The trail’s north end begins at the 900-acre Woodard Bay Natural Resources Conservation Area (NRCA) on Puget Sound. From here, the route takes you through beautiful farmland, forests, and meadows before it reaches Lacey and becomes more suburban. With an elevation gain of 500 feet and access to more than 170 acres of parkland, including the Deschutes River and Chambers Lake, this is the perfect trail for a moderately easy bike ride any time of the year. South of Lacey, the Chehalis Western Trail intersects with the 14.5-mile Yelm-Tenino Trail. Nearby, if you continue on the trail, it passes through the Monarch Contemporary Art Center and Sculpture Park, open daily from dawn to dusk.

The coordinates of the trailhead are 47.0336, -122.8392. You can get there via I-5, exit 109 and the parking area is off 14th Avenue.

Tips: For a great side trip, head to the state capital of Olympia via the 5-mile Woodland Trail Junction in Lacey.

7. Mt. Spokane State Park – Spokane, WA

Looking toward Mt. Spokane.

Mt. Spokane State Park is one of Washington’s largest parks, featuring elevations ranging from 3200 feet to 5774 feet and various mountain biking trails to explore. The courses range from easy to difficult, ensuring that bikers of all skill levels can have a great time exploring this state park on two wheels.

Whether you choose to ride through this area’s beautiful cedar forests, meadows filled with wildflowers, or the high alpine, you’ll enjoy all the trails Mt. Spokane State Park offers. If you’re looking for easier rides, try biking in the Nordic Area, where you’ll find rolling doubletrack with beautiful views of Idaho and Montana. For a challenging ride with a lot of climbing, try cycling to the summit of Mt. Spokane via 140, one of the top bike climbs in Washington! The lower section of the trail is heavily forested along the smooth, paved roadway, but the descent from the top is arguably one of the best you can find anywhere.

You can download maps of these areas and get detailed directions from the Evergreen Mountain Bike Alliance Eastern Washington Chapter.

Tips: You’ll need a Discovery Pass to park, but you can purchase day passes on site. There is no public water access and minimal cell coverage, so come prepared!

8. Mercer Island Loop – Mercer Island, WA 

I-90 bike path, Mercer Island in Washington State.

Near Seattle, you can train with the locals on Mercer Island, a well-known suburb with a reputation for affluence and wealth. However, the Mercer Island Loop is open to everyone and anyone that wants to bike it!

The 16.5-mile Mercer Island Loop around the island’s perimeter offers a moderately difficult yet impressively scenic route with minimal traffic. A great ride for bikers of all skill levels, this loop features stunning views of Lake Washington, Mt. Rainier, the Cascade Range, and gorgeous multimillion-dollar homes lining the waterfront.

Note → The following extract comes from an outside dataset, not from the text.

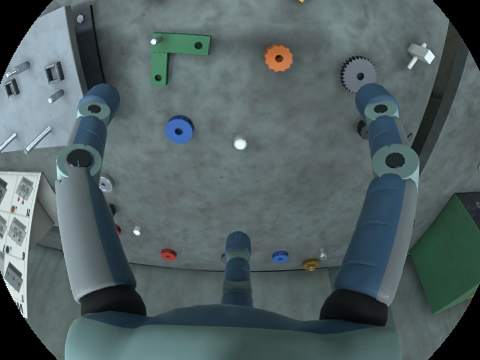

Riding the loop counterclockwise offers the best views of the lake, but cycling clockwise provides a gentler ride with more gradual ascents.

To cycle the loop, you can drive to the island or bike there via I-90.

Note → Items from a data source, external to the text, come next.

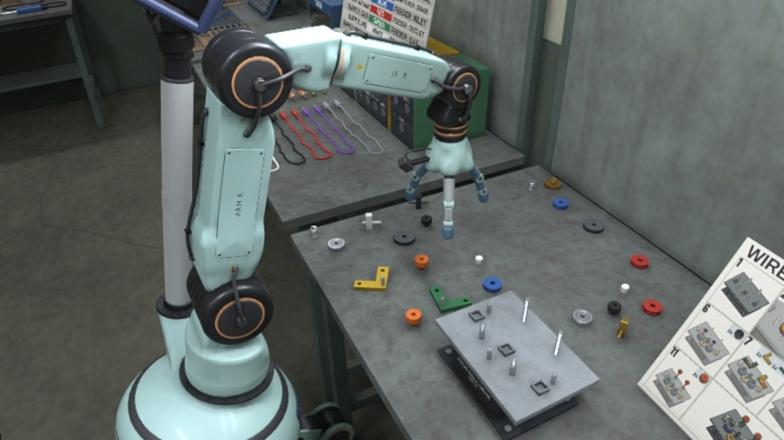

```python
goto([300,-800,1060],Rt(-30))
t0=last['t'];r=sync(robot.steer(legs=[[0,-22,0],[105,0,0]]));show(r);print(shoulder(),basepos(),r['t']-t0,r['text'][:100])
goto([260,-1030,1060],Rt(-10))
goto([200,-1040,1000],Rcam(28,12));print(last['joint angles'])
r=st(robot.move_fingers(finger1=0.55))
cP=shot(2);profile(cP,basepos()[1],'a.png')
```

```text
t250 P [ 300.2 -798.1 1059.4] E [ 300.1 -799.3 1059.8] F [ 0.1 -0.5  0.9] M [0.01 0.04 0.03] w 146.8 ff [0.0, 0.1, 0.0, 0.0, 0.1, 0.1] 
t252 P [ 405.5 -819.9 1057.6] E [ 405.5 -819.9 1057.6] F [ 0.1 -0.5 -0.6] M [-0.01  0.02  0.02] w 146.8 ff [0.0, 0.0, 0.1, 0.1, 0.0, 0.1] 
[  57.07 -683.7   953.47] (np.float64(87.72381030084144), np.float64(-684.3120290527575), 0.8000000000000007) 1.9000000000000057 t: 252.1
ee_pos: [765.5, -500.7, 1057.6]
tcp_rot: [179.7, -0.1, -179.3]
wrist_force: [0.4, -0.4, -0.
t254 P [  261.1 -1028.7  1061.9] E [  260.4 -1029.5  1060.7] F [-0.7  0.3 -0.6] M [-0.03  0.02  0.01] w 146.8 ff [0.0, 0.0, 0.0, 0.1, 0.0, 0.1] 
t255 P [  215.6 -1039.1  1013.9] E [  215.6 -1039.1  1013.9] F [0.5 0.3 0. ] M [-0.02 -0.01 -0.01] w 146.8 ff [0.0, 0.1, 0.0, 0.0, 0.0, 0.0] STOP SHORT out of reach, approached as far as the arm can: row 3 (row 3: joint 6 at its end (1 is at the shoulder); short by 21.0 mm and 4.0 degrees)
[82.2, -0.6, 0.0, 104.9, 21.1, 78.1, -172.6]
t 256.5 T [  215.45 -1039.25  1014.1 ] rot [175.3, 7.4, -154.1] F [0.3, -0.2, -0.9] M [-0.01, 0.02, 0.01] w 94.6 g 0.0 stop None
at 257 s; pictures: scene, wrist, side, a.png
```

Tips: Much of this ride is along shared car-bike lanes, but traffic on the island rarely moves very quickly. If you need water, a bathroom, or more information, head to the Veloce Velo bike shop on 77th Avenue. They also offer free parking for cyclists biking the loop!

9. Cascade Trail – Sedro Woolley to Concrete, WA

Cascade Trail east of Sedro Woolley in Washington.

The 22.5-mile Cascade Trail follows the Skagit River and parallels State Route 20, cutting into the Cascade foothills in northwest Washington. A very scenic ride, the Cascade Trail is a favorite for cyclists of all skill levels.

This trail’s surface is primarily crushed stone and gravel, so it can get pretty bumpy! But the gorgeous views are worth all the bumps along the way. It meanders back and forth along the river and the highway, providing endless views of the surrounding farmland and foothills. As you continue, you’ll bike through beautiful fields and open spaces, woodlands, and riverside areas that provide fishing access and pretty river views. Near mile 19, the Cascade Trail passes through designated land for the Skagit River population of the North Cascades elk herd. You’re likely to catch glimpses of the elk as they wander through Hurn Field, which they call home. If you choose to bike from Sedro Woolley to Concrete, you can continue your ride over the Henry Thompson Bridge from there and enjoy a nice riverside lunch at the Baker River Project and Visitor Center.

You can access this trail from three different trailheads off the North Cascades Highway.

Tips: At mile 14, you can also take a 1-mile detour south to Rasar State Park, an excellent spot for camping and bird watching.

10. Olympic Discovery Trail – Port Townsend to La Push, WA

Olympic Discovery Trail

The Olympic Discovery Trail is a must-do for all cyclists visiting the area. Starting in the Victorian seaport of Port Townsend and ending on the Pacific Ocean shore, this 130-mile family-friendly route is filled with mountainous views, ocean vistas, and the majestic forests of the Pacific Northwest.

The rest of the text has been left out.